Time for Moore: Kondo? Can’t do!
At our house, the following meme carries real meaning: “I assume I’ll die when my stack of unread books falls on top of me.”
But oh, Marie Kondo would definitely not approve! She is famously said to own about 30 books altogether at any given time. My husband and I have at least that many books at our bedside alone. And the total tomes in our possession, whether read, partially read or awaiting a reader? Too many to swiftly tally.
Kondo’s shtick, in case it’s eluded your awareness, is about considering whether or not one’s belongings “spark joy” in your soul. By that she means assessing the joy-inducing potential of EACH. INDIVIDUAL. ITEM.
Yes, that applies to every single sheet of paper that is piled, crammed or otherwise floating about your abode, not to mention all pieces of clothing (down to the individual socks for which she urges us to have respect). Does the woman think I’m going to live to be 150?
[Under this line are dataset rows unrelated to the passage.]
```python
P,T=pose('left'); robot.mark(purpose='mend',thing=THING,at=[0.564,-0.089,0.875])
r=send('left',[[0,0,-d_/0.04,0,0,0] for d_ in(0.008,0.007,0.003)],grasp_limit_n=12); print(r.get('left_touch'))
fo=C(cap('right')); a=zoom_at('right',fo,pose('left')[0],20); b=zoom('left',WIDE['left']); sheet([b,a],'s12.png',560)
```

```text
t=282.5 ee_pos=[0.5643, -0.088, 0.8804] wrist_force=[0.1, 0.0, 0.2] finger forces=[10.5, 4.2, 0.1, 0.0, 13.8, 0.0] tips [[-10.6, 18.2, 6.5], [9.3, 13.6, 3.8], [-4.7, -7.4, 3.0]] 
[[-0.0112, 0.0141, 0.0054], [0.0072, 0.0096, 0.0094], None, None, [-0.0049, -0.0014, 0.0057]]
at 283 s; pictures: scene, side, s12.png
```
Kondo is a Japanese organizing expert whose 2014 work, “The Life-Changing Magic of Tidying Up,” along with its companion, “Spark Joy: An illustrated master class on the art of organizing and tidying up,” have in combination accounted for 11 million (and rising) book sales worldwide.
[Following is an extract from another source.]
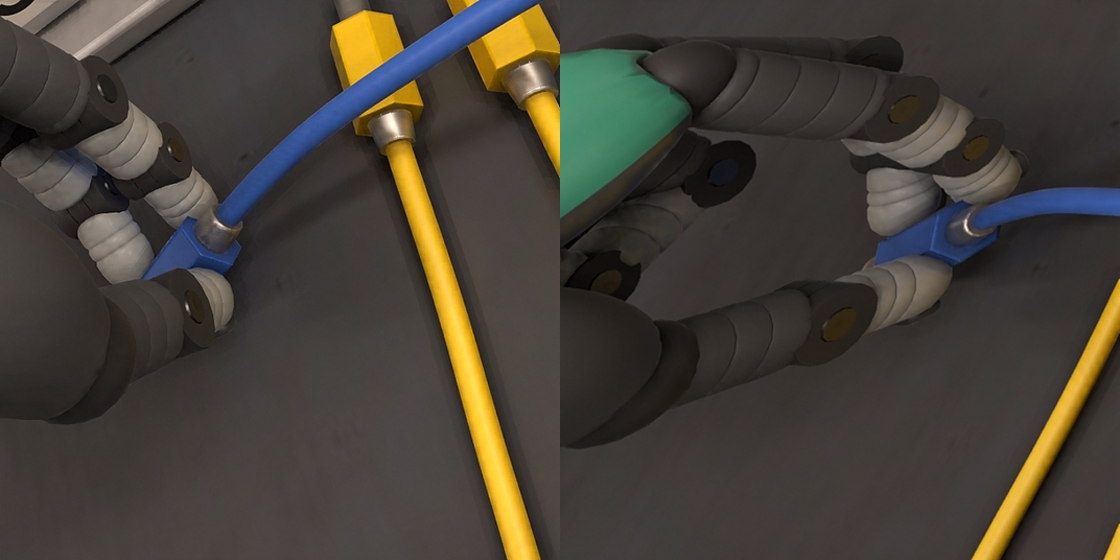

Additionally, Kondo stars in a Netflix series (“Tidying Up with Marie Kondo”), and she and her KonMari method of organizing can be seen in multiple YouTube videos.
But here’s why I’m a bit skeptical about whether Kondo’s soft-spoken, Origami-folding yet highly directive plan for handling material goods can work for everyone.
The woman is THIRTY-FOUR YEARS OLD. She began offering her organizational consultations as a 19-year-old college student. Can she possibly understand how long it would take two 50-somethings who are avid readers with sentimental tendencies, hoarder sensibilities and organizational challenges to sort through everything they own, item by item?
Because, literally, that is what she orders her clients to do. Kondo has “six basic rules of tidying,” asserting that it must be done in a particular categorical order. According to Kondo, we must touch each item — and if necessary, clutch it to our hearts — to determine if it sparks joy in us. If not, out the door with it!
If you’re thinking, “But I might need that,” or “It might come in handy,” Kondo’s advice remains consistent. “Believe me, it never will,” she writes. “You can always manage without it.”
Dear Marie, I beg to differ; that aging pair of authentic lederhosen wadded in the back of a closet proved perfect for a child’s Halloween costume one year, and much joy has been sparked in my heart when I’ve produced an important paper from a precarious pile or a random desk lamp for a college-bound kid — even though those would have otherwise been discarded if I was strictly following your direction.
Plus, surely the U.S. economy would suffer a serious downturn if hordes of us suddenly became Kondo devotees! There are over 48,500 self-storage facilities in the United States used by 9.4% of the population, and self-storage units are a $38 billion industry! Sparefoot.com confirms this (note: I am not contributing to those statistics, and hope never to do so).
Yes, there is value in striving for simplicity, clarity, neatness and one’s personal definition of joy, but when it’s time to purge, my method may involve dumping armfuls of papers, magazines and up to 75 T-shirts at once rather than spending hours in kittenish contemplation, coddling separate socks, sponges and sugar bowls.
But make no mistake, Kondo has brought me joy; adding her books to my bedside stack enhances the nighttime reading humor quotient, sending me off to slumber with a smile.